= Mary Martín =

Spanish-Mexican artist (1927–1982)

Mary Martín (January 1, 1927 – October 12, 1982) was a Spanish-Mexican artist whose work has been recognized with membership in the Salón de la Plástica Mexicana.

==Life==
Martín was born María Luisa Martín in Salamanca, Spain to father Vicente Martín, who drew railways and railway lines. At the end of the Spanish Civil War, her family fled to Madrid, then north to France, but there they were caught and the father sent to a concentration camp by the Germans. The father escaped to help his family flee Europe and become refugees in Mexico. Later in this same country, she married architect Eduardo Vázquez Jiménez. She was a communist but not active in the party because of what she considered the machismo of the male members.

In this new country, Mary studied at the Academia Hispano Mexicana, but when she was a teenager she left school to pursue a career in art. Her father was her first teacher, and later studied with painter and architect Roberto Fernández Balbuena.
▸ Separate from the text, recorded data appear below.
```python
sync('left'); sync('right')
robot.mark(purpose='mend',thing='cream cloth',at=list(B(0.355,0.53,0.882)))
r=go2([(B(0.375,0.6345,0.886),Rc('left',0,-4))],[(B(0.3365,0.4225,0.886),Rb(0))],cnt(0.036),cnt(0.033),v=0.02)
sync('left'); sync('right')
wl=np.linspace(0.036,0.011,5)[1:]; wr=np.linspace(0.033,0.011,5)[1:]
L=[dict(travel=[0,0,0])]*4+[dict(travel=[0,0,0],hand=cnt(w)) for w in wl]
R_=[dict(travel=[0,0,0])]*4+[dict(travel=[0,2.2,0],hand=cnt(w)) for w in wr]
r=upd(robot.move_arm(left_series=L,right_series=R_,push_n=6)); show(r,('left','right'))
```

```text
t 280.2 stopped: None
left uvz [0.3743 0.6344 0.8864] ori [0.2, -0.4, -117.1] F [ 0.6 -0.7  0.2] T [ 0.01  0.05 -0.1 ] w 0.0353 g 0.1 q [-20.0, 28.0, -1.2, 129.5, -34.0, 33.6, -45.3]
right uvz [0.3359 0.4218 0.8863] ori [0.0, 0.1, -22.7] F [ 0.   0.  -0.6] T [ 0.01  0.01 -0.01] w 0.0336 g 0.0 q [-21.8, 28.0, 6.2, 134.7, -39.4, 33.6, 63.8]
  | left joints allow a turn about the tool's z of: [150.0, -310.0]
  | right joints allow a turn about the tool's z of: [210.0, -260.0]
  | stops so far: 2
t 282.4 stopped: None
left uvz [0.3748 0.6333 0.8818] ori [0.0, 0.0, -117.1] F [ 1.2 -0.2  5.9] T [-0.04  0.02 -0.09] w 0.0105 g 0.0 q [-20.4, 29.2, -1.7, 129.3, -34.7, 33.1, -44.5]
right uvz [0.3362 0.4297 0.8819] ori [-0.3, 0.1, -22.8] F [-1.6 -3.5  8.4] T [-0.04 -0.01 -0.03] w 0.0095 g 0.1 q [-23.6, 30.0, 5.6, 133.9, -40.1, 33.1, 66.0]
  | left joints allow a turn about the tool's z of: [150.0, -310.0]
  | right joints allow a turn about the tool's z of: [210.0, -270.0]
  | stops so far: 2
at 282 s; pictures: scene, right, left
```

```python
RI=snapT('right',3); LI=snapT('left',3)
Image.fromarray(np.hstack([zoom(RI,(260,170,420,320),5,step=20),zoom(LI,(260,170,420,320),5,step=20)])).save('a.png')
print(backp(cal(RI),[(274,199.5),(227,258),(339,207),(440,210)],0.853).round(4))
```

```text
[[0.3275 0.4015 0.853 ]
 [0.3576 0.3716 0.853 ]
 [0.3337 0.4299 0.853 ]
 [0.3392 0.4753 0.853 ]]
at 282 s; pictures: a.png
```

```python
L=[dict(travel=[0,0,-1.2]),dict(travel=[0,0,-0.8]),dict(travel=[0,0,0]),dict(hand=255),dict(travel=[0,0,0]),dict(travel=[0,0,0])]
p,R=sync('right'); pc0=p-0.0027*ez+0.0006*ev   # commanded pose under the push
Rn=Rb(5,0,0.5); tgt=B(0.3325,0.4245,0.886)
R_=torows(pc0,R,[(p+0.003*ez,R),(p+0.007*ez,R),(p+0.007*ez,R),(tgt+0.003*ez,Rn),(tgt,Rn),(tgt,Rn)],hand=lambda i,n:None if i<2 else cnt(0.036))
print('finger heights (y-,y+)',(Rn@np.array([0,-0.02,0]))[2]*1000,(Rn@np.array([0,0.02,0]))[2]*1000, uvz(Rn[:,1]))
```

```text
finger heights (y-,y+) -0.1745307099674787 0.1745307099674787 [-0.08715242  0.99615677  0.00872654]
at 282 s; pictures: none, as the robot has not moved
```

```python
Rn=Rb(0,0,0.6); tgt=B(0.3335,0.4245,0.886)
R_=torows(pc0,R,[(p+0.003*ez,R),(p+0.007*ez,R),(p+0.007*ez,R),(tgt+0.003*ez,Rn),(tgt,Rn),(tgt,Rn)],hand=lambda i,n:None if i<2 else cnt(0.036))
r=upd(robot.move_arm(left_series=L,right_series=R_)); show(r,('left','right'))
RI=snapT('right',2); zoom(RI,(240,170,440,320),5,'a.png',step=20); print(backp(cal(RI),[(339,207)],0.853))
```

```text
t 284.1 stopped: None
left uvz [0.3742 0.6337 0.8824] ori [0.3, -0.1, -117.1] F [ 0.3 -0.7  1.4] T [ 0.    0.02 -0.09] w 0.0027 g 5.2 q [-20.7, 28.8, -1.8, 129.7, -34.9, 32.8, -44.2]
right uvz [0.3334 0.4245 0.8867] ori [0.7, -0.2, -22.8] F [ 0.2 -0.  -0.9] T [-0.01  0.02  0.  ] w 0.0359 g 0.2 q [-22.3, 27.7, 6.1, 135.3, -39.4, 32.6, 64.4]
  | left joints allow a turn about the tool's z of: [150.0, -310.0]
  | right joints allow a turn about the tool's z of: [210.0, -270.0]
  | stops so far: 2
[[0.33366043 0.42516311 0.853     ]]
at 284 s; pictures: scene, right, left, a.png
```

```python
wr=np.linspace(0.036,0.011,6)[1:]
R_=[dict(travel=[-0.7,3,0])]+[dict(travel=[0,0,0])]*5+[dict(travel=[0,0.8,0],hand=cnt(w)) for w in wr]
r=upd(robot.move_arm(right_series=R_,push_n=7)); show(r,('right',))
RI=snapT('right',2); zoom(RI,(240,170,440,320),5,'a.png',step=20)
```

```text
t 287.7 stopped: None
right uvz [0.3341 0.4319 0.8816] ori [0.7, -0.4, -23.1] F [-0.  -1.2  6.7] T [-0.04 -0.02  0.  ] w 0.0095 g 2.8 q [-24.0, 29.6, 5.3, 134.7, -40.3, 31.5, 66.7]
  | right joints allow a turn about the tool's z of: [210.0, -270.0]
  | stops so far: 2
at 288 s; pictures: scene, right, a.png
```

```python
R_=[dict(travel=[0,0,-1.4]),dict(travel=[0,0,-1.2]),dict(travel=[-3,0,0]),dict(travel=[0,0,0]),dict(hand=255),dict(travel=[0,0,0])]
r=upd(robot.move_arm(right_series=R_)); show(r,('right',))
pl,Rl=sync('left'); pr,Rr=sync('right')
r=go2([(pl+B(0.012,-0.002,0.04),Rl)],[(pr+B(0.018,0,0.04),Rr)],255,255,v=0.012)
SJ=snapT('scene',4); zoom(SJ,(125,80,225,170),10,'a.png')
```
From 1944 to 1949, she returned to school to study at the Escuela Nacional de Pintura, Escultura y Grabado "La Esmeralda", where she studied under teachers such as Alfredo Zalce, Carlos Orozco Romero, Agustín Lazo, Jesús Guerrero Galván, José Zúñiga and Manuel Rodríguez Lozano.

She died of cancer at age 55.

==Career==
Martín's first exhibition came in 1949 at the Cristal Bookstore just off the Alameda Central in Mexico City, in which she demonstrated her works in painting and drawing. She then became a member of the Taller de Gráfica Popular focusing on printmaking with political and social themes such as images of workers, indigenous people, prisoners and works supporting the Cuban Revolution. In the early 1950s, she met Diego Rivera, who invited her to collaborate on mural projects at the Teatro de Insurgentes and The Olympic Stadium of the Ciudad Universitaria. From 1955 to 1960, she exhibited her work in Europe (Warsaw, Paris, Ljubljana, Stavropol, Moscow and Prague), Beijing and San Antonio, Texas. The student uprising in Mexico prompted her to become a drawing teacher, working with the architecture faculty of the National Autonomous University of Mexico from then until her death in 1982. She was inducted into the Salón de la Plástica Mexicana and served on its board.

==Artistry==
Although she always kept her Spanish accent, her artwork was definitively Mexican. She was attracted to the Mexican Muralism movement. Diego Rivera described Martín as "an artist of great validity and seriousness...solid, honest, and full of emotion." One of her themes was the plight of women in Mexico, with the discovery of the stone disk of the goddess Coyolxauhqui inspiring for her a metaphor, and to whom she dedicated a series of works. Much of her work was drawing, favoring solid heavy black lines, along with ochre tones for dramatic effect.